Department of Human Pathology, Peritoneal Surface Malignancy and Soft Tissue Sarcoma Program, University of Messina, Via Consolare Valeria, 98125, Messina, Italy.

Department of Clinical and Experimental Medicine, University of Messina, Via Consolare Valeria, 98125, Messina, Italy.

出版信息

Updates Surg. 2020 Mar;72(1):163-170. doi: 10.1007/s13304-019-00691-8. Epub 2019 Nov 15.

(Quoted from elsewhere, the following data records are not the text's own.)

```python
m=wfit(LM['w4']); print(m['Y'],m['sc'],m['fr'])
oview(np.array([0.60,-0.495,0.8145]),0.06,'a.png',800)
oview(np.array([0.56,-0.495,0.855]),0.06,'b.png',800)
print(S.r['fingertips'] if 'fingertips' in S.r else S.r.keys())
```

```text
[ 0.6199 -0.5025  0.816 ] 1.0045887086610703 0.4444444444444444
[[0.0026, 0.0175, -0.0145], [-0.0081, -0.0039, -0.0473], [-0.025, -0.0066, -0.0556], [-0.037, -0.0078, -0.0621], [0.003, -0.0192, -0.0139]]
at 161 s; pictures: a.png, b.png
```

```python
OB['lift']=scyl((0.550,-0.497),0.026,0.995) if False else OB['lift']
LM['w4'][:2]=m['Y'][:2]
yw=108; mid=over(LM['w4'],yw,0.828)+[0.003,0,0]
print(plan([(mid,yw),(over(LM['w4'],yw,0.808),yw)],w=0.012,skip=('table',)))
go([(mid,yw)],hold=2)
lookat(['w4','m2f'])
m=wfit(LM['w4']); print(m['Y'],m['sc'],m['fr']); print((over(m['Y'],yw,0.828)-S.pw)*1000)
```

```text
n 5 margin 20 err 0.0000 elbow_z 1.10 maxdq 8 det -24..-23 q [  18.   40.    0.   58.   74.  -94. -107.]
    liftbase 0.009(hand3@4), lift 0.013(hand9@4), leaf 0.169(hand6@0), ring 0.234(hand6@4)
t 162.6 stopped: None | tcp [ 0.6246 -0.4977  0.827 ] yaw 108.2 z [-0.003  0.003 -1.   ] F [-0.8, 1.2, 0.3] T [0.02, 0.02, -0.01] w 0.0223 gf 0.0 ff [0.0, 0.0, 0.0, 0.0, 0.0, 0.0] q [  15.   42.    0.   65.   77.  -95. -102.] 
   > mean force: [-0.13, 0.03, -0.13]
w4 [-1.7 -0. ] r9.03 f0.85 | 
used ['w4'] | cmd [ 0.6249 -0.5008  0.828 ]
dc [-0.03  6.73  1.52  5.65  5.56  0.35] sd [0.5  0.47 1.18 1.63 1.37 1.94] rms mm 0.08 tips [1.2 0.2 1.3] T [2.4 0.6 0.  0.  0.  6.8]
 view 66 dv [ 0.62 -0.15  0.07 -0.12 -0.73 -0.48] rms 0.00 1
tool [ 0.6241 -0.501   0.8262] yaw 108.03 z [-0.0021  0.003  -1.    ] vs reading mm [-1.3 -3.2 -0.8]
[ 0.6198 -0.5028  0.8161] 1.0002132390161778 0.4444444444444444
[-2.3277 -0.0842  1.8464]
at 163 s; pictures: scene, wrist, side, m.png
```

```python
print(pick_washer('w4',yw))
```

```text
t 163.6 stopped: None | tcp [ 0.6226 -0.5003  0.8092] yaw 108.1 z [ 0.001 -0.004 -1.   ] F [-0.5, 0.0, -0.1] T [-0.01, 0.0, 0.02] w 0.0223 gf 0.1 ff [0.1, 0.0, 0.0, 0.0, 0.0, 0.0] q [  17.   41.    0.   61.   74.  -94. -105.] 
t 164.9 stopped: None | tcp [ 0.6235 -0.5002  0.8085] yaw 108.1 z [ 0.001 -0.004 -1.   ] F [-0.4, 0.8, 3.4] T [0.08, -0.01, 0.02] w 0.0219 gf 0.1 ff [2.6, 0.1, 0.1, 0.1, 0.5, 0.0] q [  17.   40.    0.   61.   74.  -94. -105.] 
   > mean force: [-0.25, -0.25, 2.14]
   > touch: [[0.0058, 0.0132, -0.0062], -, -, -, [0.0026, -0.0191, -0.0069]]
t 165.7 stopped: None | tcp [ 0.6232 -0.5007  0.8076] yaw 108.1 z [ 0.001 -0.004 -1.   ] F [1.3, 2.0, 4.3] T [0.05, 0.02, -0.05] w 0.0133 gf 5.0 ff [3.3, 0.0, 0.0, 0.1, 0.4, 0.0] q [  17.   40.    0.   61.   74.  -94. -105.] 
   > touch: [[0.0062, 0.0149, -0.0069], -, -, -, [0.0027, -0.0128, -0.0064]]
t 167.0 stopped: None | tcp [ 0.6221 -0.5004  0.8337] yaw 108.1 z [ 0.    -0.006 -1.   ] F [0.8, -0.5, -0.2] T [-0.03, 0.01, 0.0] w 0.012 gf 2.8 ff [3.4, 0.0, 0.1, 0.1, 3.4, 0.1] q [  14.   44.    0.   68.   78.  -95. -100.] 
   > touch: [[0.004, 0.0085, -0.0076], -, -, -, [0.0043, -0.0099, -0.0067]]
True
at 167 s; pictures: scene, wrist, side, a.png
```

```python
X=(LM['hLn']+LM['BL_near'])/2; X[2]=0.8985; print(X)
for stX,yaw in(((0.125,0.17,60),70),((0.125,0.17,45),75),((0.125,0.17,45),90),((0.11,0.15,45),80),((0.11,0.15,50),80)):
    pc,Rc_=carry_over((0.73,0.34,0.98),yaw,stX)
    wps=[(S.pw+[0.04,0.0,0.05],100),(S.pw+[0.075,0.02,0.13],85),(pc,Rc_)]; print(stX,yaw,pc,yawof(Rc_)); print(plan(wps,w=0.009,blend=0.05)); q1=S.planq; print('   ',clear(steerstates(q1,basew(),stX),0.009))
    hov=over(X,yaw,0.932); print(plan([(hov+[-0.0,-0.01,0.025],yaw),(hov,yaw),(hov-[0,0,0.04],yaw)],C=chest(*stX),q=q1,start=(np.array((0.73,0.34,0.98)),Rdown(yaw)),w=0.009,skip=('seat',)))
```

DOI:10.1007/s13304-019-00691-8
PMID:31729630
Abstract

The aim of this study is to assess the morbidity and mortality related to cytoreductive surgery (CRS) plus hyperthermic intraperitoneal chemotherapy (HIPEC) in patients with colo-rectal carcinomatosis. A retrospective multi-institutional study from seven Italian Centers was performed. One hundred and seventy-two patients, submitted to cytoreductive surgery (CRS) plus hyperthermic intraperitoneal chemotherapy (HIPEC) to treat carcinomatosis of colorectal origin, were recorded. Postoperative morbidity was evaluated in accordance with the National Cancer Institute (NCI) Common Terminology Criteria for Adverse Events (CTCAE) v4.03. Post-operative mortality was evaluated as patients' death within 60 days from surgical procedures. Predictors of morbidity were evaluated with univariate and multivariate analyses. Post-operative morbidity occurred in 83 patients (48.3%): grades 1-2 in 29 cases (16.9%), and grades 3-4 in 54 (31.4%). Mortality occurred in four cases (2.3%). Number of anastomoses (OR 1.45; 95% CI 1.05-2.00; p = 0.024), number of blood transfusions (OR 1.31; 95% CI 1.11-1.54; p = 0.001) and chemotherapy regimen [Oxaliplatin (OX): OR 2.87; 95% CI 1.22-6.75; p = 0.015] remained, in multivariate analysis, in a statistically significant correlation with overall morbidity. The only variable that was proven to have statistically significant correlation with 3-4 morbidity was the number of blood transfusions (OR 1.25; 95% CI 1.07-1.46; p = 0.005). Morbidity and mortality do not preclude the use of CRS plus HIPEC in the treatment of peritoneal carcinomatosis of colorectal origin.

摘要

本研究旨在评估结直肠肿瘤腹膜转移患者行细胞减灭术(CRS)加腹腔热灌注化疗(HIPEC)的发病率和死亡率。对来自意大利 7 家中心的多机构回顾性研究进行了分析。记录了 172 名接受细胞减灭术(CRS)加腹腔热灌注化疗(HIPEC)治疗结直肠来源肿瘤腹膜转移的患者。根据国家癌症研究所(NCI)常见不良事件术语标准(CTCAE)v4.03 评估术后发病率。术后死亡率评估为手术后 60 天内患者死亡。使用单变量和多变量分析评估发病率的预测因素。83 例患者(48.3%)发生术后并发症:29 例(16.9%)为 1-2 级,54 例(31.4%)为 3-4 级。4 例(2.3%)死亡。吻合口数量(OR 1.45;95%CI 1.05-2.00;p=0.024)、输血次数(OR 1.31;95%CI 1.11-1.54;p=0.001)和化疗方案[奥沙利铂(OX):OR 2.87;95%CI 1.22-6.75;p=0.015]在多变量分析中与总体发病率呈统计学显著相关。只有输血次数(OR 1.25;95%CI 1.07-1.46;p=0.005)与 3-4 级发病率有统计学显著相关性。发病率和死亡率并不排除 CRS 加 HIPEC 在治疗结直肠来源腹膜转移中的应用。